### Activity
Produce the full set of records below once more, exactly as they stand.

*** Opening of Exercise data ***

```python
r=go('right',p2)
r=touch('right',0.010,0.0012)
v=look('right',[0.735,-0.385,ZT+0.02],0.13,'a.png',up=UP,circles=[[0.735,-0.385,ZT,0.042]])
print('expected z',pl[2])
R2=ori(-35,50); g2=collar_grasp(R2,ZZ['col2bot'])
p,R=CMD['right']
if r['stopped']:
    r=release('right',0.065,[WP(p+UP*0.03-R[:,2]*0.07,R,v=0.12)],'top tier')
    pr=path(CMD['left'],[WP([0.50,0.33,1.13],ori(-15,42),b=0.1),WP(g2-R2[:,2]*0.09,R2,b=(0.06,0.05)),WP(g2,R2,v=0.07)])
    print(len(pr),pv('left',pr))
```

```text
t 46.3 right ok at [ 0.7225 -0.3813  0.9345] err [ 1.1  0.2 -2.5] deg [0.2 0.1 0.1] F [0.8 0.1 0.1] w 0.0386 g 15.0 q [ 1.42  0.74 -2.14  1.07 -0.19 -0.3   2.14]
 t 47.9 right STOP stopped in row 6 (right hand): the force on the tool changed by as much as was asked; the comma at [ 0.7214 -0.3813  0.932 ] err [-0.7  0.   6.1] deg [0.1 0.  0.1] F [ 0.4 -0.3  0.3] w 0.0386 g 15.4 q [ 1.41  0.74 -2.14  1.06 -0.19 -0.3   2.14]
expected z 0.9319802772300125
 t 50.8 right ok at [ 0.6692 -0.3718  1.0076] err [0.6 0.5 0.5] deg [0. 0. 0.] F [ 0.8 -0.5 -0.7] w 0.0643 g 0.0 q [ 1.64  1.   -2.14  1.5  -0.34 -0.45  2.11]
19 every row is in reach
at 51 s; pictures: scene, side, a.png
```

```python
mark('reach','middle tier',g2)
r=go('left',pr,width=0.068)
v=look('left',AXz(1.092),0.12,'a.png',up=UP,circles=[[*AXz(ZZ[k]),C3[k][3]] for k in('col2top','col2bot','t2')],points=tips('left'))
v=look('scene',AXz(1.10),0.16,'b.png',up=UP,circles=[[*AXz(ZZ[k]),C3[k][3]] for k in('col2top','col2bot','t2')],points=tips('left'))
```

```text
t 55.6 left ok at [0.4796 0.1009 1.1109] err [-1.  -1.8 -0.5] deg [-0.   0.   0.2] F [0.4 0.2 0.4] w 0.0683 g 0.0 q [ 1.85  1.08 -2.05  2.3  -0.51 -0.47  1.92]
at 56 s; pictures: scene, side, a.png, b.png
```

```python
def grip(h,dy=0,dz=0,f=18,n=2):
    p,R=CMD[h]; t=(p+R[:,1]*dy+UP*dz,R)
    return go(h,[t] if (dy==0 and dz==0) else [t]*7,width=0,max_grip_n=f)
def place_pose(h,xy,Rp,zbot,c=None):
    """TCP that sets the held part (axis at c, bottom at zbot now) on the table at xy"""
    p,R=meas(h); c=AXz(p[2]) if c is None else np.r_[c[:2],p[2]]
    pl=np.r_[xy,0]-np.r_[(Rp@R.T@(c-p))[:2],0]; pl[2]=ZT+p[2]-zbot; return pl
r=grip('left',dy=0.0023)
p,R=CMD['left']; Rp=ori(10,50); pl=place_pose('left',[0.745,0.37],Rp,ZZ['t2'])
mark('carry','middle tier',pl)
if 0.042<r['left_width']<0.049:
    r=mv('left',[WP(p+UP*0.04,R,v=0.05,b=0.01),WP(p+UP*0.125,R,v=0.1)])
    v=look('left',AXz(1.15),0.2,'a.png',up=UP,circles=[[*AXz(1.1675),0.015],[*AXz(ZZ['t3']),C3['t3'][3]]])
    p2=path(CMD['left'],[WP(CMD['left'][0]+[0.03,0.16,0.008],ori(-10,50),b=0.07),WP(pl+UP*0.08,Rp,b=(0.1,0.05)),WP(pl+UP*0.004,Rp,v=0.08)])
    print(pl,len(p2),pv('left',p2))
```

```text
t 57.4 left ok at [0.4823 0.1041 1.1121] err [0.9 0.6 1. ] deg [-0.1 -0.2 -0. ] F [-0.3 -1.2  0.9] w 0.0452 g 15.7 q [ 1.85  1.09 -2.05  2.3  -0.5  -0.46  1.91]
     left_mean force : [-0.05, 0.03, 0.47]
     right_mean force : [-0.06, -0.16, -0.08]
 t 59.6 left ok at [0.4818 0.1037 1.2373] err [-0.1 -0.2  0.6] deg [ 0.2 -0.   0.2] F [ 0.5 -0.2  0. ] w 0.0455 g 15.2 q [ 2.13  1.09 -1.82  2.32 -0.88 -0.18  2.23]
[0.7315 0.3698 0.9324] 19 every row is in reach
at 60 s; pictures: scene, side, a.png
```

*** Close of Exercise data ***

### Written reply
```python
r=go('right',p2)
r=touch('right',0.010,0.0012)
v=look('right',[0.735,-0.385,ZT+0.02],0.13,'a.png',up=UP,circles=[[0.735,-0.385,ZT,0.042]])
print('expected z',pl[2])
R2=ori(-35,50); g2=collar_grasp(R2,ZZ['col2bot'])
p,R=CMD['right']
if r['stopped']:
    r=release('right',0.065,[WP(p+UP*0.03-R[:,2]*0.07,R,v=0.12)],'top tier')
    pr=path(CMD['left'],[WP([0.50,0.33,1.13],ori(-15,42),b=0.1),WP(g2-R2[:,2]*0.09,R2,b=(0.06,0.05)),WP(g2,R2,v=0.07)])
    print(len(pr),pv('left',pr))
```

```text
t 46.3 right ok at [ 0.7225 -0.3813  0.9345] err [ 1.1  0.2 -2.5] deg [0.2 0.1 0.1] F [0.8 0.1 0.1] w 0.0386 g 15.0 q [ 1.42  0.74 -2.14  1.07 -0.19 -0.3   2.14]
 t 47.9 right STOP stopped in row 6 (right hand): the force on the tool changed by as much as was asked; the comma at [ 0.7214 -0.3813  0.932 ] err [-0.7  0.   6.1] deg [0.1 0.  0.1] F [ 0.4 -0.3  0.3] w 0.0386 g 15.4 q [ 1.41  0.74 -2.14  1.06 -0.19 -0.3   2.14]
expected z 0.9319802772300125
 t 50.8 right ok at [ 0.6692 -0.3718  1.0076] err [0.6 0.5 0.5] deg [0. 0. 0.] F [ 0.8 -0.5 -0.7] w 0.0643 g 0.0 q [ 1.64  1.   -2.14  1.5  -0.34 -0.45  2.11]
19 every row is in reach
at 51 s; pictures: scene, side, a.png
```

```python
mark('reach','middle tier',g2)
r=go('left',pr,width=0.068)
v=look('left',AXz(1.092),0.12,'a.png',up=UP,circles=[[*AXz(ZZ[k]),C3[k][3]] for k in('col2top','col2bot','t2')],points=tips('left'))
v=look('scene',AXz(1.10),0.16,'b.png',up=UP,circles=[[*AXz(ZZ[k]),C3[k][3]] for k in('col2top','col2bot','t2')],points=tips('left'))
```

```text
t 55.6 left ok at [0.4796 0.1009 1.1109] err [-1.  -1.8 -0.5] deg [-0.   0.   0.2] F [0.4 0.2 0.4] w 0.0683 g 0.0 q [ 1.85  1.08 -2.05  2.3  -0.51 -0.47  1.92]
at 56 s; pictures: scene, side, a.png, b.png
```

```python
def grip(h,dy=0,dz=0,f=18,n=2):
    p,R=CMD[h]; t=(p+R[:,1]*dy+UP*dz,R)
    return go(h,[t] if (dy==0 and dz==0) else [t]*7,width=0,max_grip_n=f)
def place_pose(h,xy,Rp,zbot,c=None):
    """TCP that sets the held part (axis at c, bottom at zbot now) on the table at xy"""
    p,R=meas(h); c=AXz(p[2]) if c is None else np.r_[c[:2],p[2]]
    pl=np.r_[xy,0]-np.r_[(Rp@R.T@(c-p))[:2],0]; pl[2]=ZT+p[2]-zbot; return pl
r=grip('left',dy=0.0023)
p,R=CMD['left']; Rp=ori(10,50); pl=place_pose('left',[0.745,0.37],Rp,ZZ['t2'])
mark('carry','middle tier',pl)
if 0.042<r['left_width']<0.049:
    r=mv('left',[WP(p+UP*0.04,R,v=0.05,b=0.01),WP(p+UP*0.125,R,v=0.1)])
    v=look('left',AXz(1.15),0.2,'a.png',up=UP,circles=[[*AXz(1.1675),0.015],[*AXz(ZZ['t3']),C3['t3'][3]]])
    p2=path(CMD['left'],[WP(CMD['left'][0]+[0.03,0.16,0.008],ori(-10,50),b=0.07),WP(pl+UP*0.08,Rp,b=(0.1,0.05)),WP(pl+UP*0.004,Rp,v=0.08)])
    print(pl,len(p2),pv('left',p2))
```

```text
t 57.4 left ok at [0.4823 0.1041 1.1121] err [0.9 0.6 1. ] deg [-0.1 -0.2 -0. ] F [-0.3 -1.2  0.9] w 0.0452 g 15.7 q [ 1.85  1.09 -2.05  2.3  -0.5  -0.46  1.91]
     left_mean force : [-0.05, 0.03, 0.47]
     right_mean force : [-0.06, -0.16, -0.08]
 t 59.6 left ok at [0.4818 0.1037 1.2373] err [-0.1 -0.2  0.6] deg [ 0.2 -0.   0.2] F [ 0.5 -0.2  0. ] w 0.0455 g 15.2 q [ 2.13  1.09 -1.82  2.32 -0.88 -0.18  2.23]
[0.7315 0.3698 0.9324] 19 every row is in reach
at 60 s; pictures: scene, side, a.png
```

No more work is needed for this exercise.